Essayons de ne pas insulter

Les affreux de La Boussole portent toujours des vêtements ecclésiastiques, mais l'autorité qu'ils représentent à été reconfigurée en une collection de moralistes totalitaires, plus comme un parent sévère que comme un prêtre désapprobateur.

C'est là pour les gens qui veulent le voir, mais pas d'une façon qui agresse le spectateur qui se trouve être une personne religieuse, dit Weitz.

Mais Del Toro affirme que les films de fantasy sont inextricablement liés aux questions spirituelles, peu importe à quel point les producteurs tentent de les noyer. De la même façon qu'aucun film ne peut être apolitique, ces films de genre ne peuvent éviter d'être quelque peu spirituels. Ils peuvent être un exercice mal tourné de spiritualité.
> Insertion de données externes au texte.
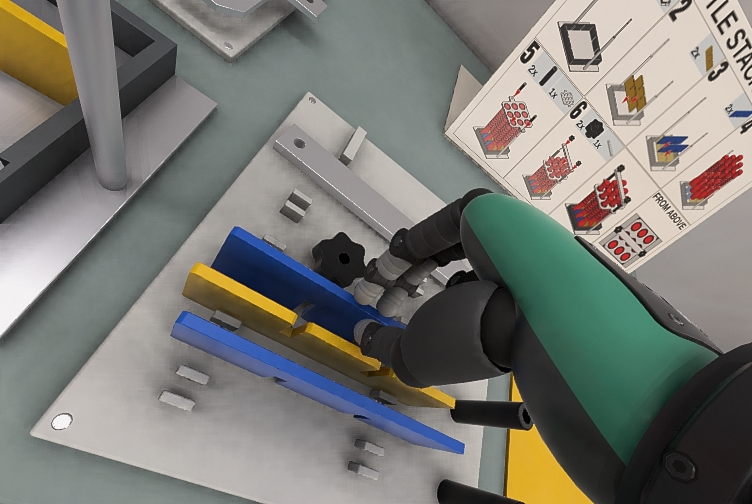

Mais peu importe qu'ils essayent de l'éviter, ils touchent à des sujets... enracinés dans la spiritualité.

Dans un monde dominé par la rationalité, Del Toro voit la fantasy comme le dernier refuge de l'inconnu, un lieu où poser des questions qui échappent encore à la science.

Plus nous faisons entrer la technologie dans nos vies et plus nous démythifions nos croyances, plus nous créons un vide, dit-il. En tant qu'entités spirituelles, nous avons besoin de le remplir avec quelque chose, une mythologie ou cosmologie qui nous permet de croire à quelque chose au-delà de notre prochaine facture de téléphone portable... et du dernier jeu sur Nintendo. Je pense que les films de ce genre font cela. Ils rendent le surnaturel ou le magique abordables pour la génération du 'ici, maintenant' supposée fatiguée de tout.